The court finds an abundance of evidence confirming the conclusions of the GAL and family relations counselor that "external influences" are in part responsible for the boys' present position, and this court so finds. Some of their complaints about their father, for example, more reflect issues and conflict between their parents than their own interests. For example, the remark of then ten-year-old Joseph to the family relations counselor that the defendant "takes us places and buys us things to try to buy us" more probably parrots remarks he has heard adults make than own independent viewpoint. When Lovallo asked Joseph who had told him that his father had not been willing to pay for his private school tuition, Joseph identified the possible source of this information as his mother and then became extremely flustered. The plaintiffs assertions at trial that she wants her children to enjoy their time with their father were not credible. The children refer to their own father as "Ed" and, with no discouragement from the plaintiff, call Mr. Fatse "dad," the exact opposite of what one would expect. It is not necessary for the purposes of this proceeding to assess the legal effect of such "external influences," as no party has sought to modify the custody order. But a well-recognized and frequently-applied criterion for determining which parent should have primary residential custody is the respective CT Page 14349 willingness of the parents to facilitate the relationship of their children with the other parent. See, e.g., Rudolewicz v. Rudolewicz, 12 CLT No. 39, p. 664, Superior Court, judicial district of Hartford-New Britain (October 6, 1986, Arena, J.). Both parties must assess whether they, or any people in their household, are contributing toward the current problem, and how to address this problem.
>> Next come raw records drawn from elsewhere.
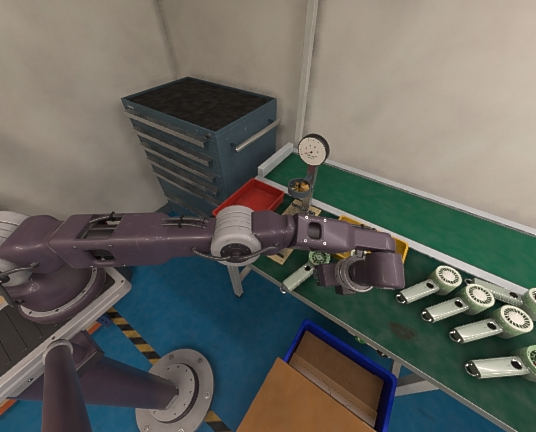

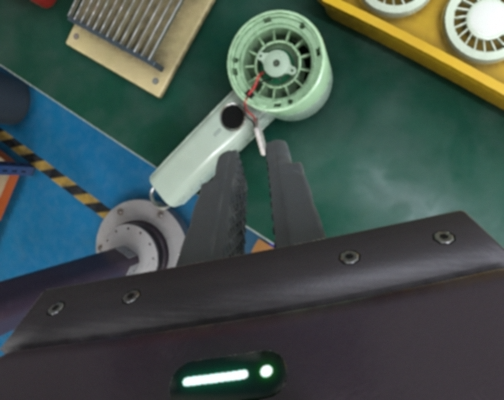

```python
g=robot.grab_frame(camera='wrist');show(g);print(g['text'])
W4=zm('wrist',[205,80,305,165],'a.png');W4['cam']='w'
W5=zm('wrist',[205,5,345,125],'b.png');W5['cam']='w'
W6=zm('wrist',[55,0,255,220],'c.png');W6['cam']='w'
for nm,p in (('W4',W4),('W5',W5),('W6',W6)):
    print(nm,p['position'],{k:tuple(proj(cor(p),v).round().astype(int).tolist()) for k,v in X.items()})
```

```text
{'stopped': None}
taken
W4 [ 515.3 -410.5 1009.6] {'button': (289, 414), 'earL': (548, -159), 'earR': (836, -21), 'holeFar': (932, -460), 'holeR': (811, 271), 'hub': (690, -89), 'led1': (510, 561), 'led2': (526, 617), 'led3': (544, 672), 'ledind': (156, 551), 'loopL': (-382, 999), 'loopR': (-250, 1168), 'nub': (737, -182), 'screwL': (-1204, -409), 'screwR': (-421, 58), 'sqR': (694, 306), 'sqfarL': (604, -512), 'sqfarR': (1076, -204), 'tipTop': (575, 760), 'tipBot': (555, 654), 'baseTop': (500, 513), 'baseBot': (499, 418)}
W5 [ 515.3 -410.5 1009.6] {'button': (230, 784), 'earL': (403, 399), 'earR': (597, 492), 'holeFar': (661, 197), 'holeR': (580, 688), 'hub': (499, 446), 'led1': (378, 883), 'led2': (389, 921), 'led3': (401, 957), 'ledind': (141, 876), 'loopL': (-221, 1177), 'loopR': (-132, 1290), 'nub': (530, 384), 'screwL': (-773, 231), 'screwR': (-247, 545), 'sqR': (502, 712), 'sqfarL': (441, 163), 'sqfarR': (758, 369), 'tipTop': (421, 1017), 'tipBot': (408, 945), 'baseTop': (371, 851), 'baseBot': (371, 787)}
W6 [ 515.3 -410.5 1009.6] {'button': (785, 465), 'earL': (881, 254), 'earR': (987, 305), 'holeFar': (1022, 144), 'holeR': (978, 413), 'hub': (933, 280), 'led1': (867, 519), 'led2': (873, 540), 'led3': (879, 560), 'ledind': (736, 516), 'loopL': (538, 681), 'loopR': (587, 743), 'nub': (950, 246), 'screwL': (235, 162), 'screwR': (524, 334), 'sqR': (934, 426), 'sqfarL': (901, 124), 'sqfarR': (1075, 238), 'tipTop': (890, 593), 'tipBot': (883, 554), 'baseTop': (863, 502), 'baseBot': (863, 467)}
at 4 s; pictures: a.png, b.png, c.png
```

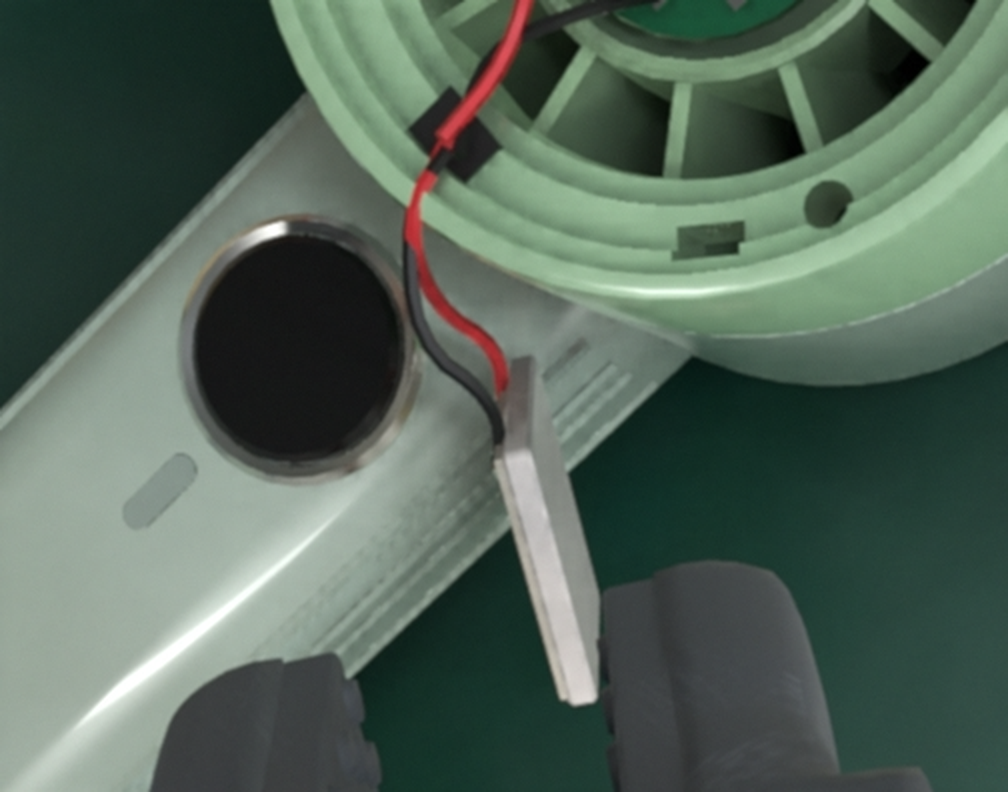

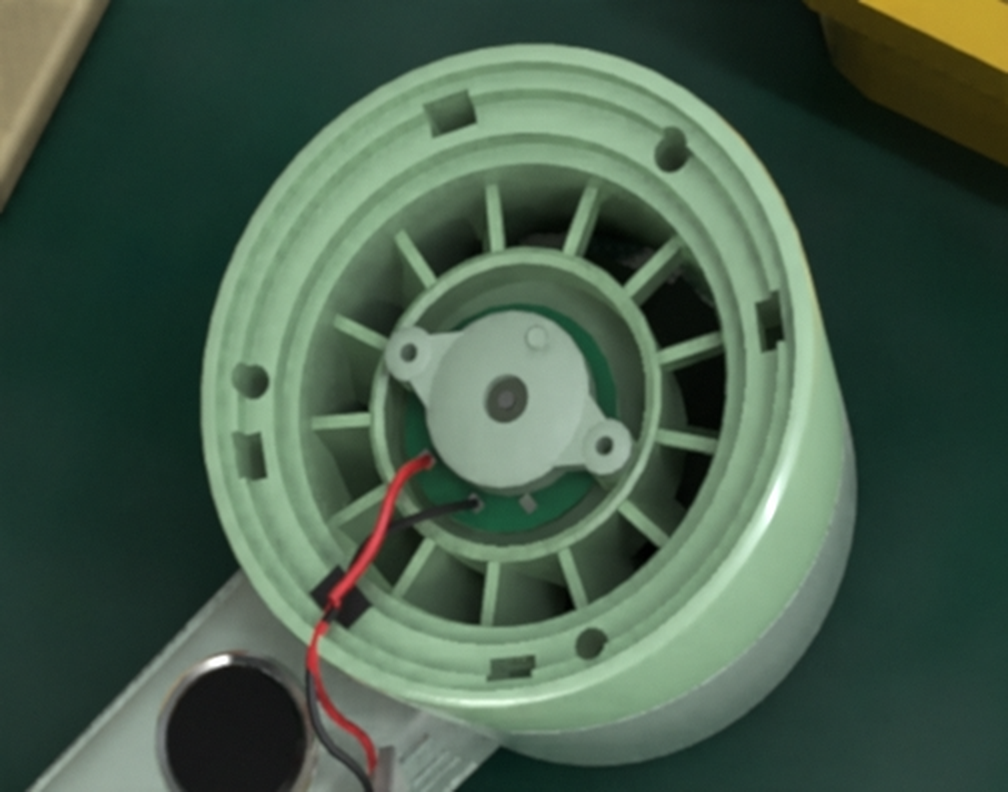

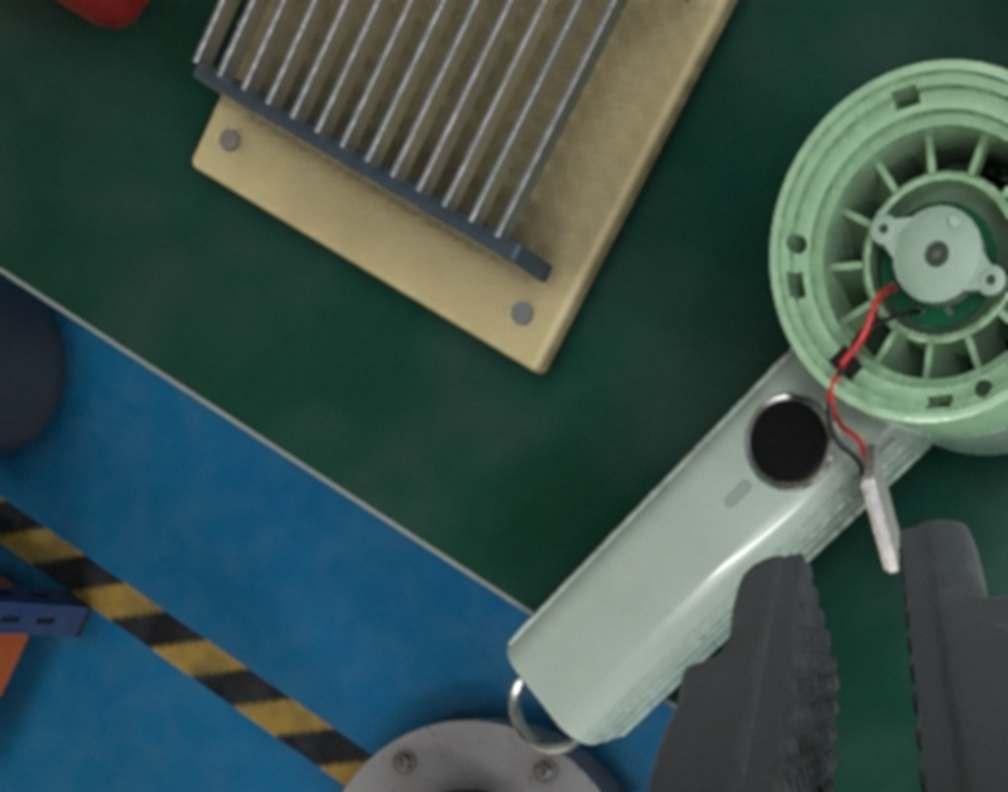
The court concludes that it is not in the best interest of the minor children here to modify the parenting schedule so as to eliminate their overnight visitations with their father on Wednesdays (or some other weekday evening) and on alternating Sundays. The court instead finds that it is in the best interest of the minor children to spend more time with their father during summers and the school year.5 The defendant shall continue to have one mid-week overnight with the children.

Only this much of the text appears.